Pemerintah Jamin Kedaulatan Data Penduduk dalam Perjanjian ART RI-AS

MoU bisnis antara Indonesia-AS. Foto: Dok. Kemenko Perekonomian.

Pemerintah Jamin Kedaulatan Data Penduduk dalam Perjanjian ART RI-AS

Fachri Audhia Hafiez • 22 February 2026 10:44

Jakarta: Pemerintah menegaskan bahwa kesepakatan transfer data dalam Agreement on Reciprocal Trade (ART) antara Indonesia dan Amerika Serikat (AS) tidak akan mengorbankan kedaulatan data nasional maupun hak-hak warga negara. Melalui kerangka kerja yang aman, kebijakan ini justru diproyeksikan bakal memperkuat posisi Indonesia sebagai pusat ekonomi digital di kawasan dengan menarik investasi infrastruktur teknologi berskala global.

"Transfer data yang disepakati dalam perjanjian ART tetap tunduk pada aturan domestik, yaitu UU Perlindungan Data Pribadi. Data yang dimaksud dalam perjanjian tersebut adalah data yang diperlukan untuk bisnis (sistem aplikasi). Transfer data lintas batas merupakan infrastruktur utama bagi e-commerce, layanan keuangan digital, cloud, dan jasa digital lainnya," ujar Juru Bicara Kementerian Koordinator Bidang Perekonomian, Haryo Limanseto, melalui keterangan tertulis, Minggu, 22 Februari 2026.
 


Haryo menjelaskan bahwa pemerintah memastikan proses pemindahan data, baik secara fisik maupun digital melalui transmisi cloud dan kabel, dilakukan dalam kerangka tata kelola data yang aman dan andal (secure and reliable data governance). Hal ini membuktikan bahwa tidak ada penyerahan kedaulatan data kepada pihak asing dalam kesepakatan tersebut.

"Artinya, tidak ada penyerahan kedaulatan data. Pemerintah memastikan proses pemindahan data secara fisik maupun secara digital (transmisi cloud dan kabel) dilakukan dalam kerangka secure and reliable data governance, tanpa mengorbankan hak-hak warga negara," jelas Haryo.

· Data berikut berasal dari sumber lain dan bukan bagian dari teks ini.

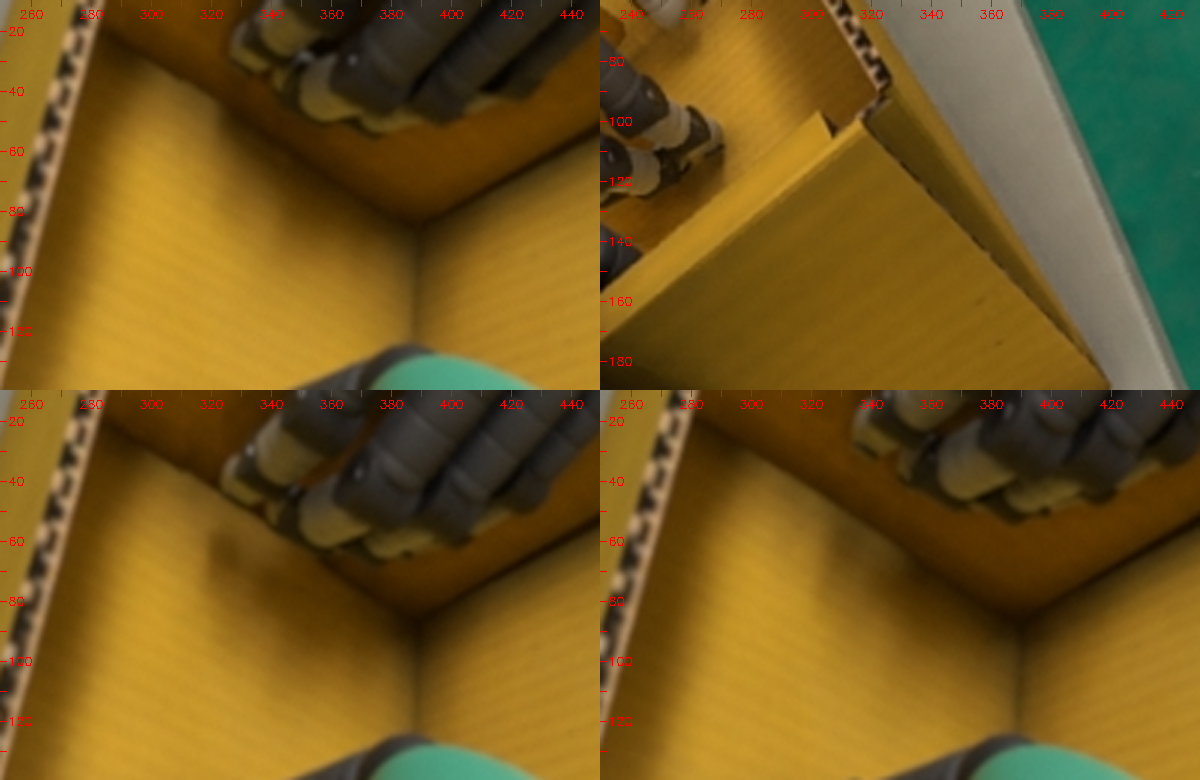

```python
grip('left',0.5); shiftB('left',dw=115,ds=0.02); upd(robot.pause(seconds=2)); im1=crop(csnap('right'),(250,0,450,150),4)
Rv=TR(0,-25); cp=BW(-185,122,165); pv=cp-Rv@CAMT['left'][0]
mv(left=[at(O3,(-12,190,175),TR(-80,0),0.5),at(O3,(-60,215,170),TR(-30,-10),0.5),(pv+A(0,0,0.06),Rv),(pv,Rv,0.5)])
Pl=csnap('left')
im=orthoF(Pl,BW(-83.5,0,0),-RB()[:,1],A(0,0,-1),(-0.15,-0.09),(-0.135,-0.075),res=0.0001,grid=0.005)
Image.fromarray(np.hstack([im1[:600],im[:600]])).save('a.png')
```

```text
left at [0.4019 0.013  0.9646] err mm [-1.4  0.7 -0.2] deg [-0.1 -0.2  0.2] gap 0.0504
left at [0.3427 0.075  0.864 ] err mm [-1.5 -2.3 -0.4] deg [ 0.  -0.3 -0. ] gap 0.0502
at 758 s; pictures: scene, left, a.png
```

Presiden RI Prabowo Subianto (kiri) dan Presiden Amerika Serikat Donald Trump (kanan) mendatangani perjanjian perdagangan timbal balik di Washington DC, Amerika Serikat. Foto: ANTARA/HO-Sekretariat Kabinet.

Kepastian aturan transfer data ini dinilai krusial karena perusahaan teknologi global membutuhkan regulasi yang memfasilitasi pemrosesan data lintas batas dengan perlindungan yang memadai. Dengan tata kelola yang kredibel, Indonesia optimis dapat menarik investasi besar.

"Dengan tata kelola yang kredibel, Indonesia dapat menarik investasi pusat data (data centers), cloud infrastructure, dan layanan digital lainnya," ujar Haryo.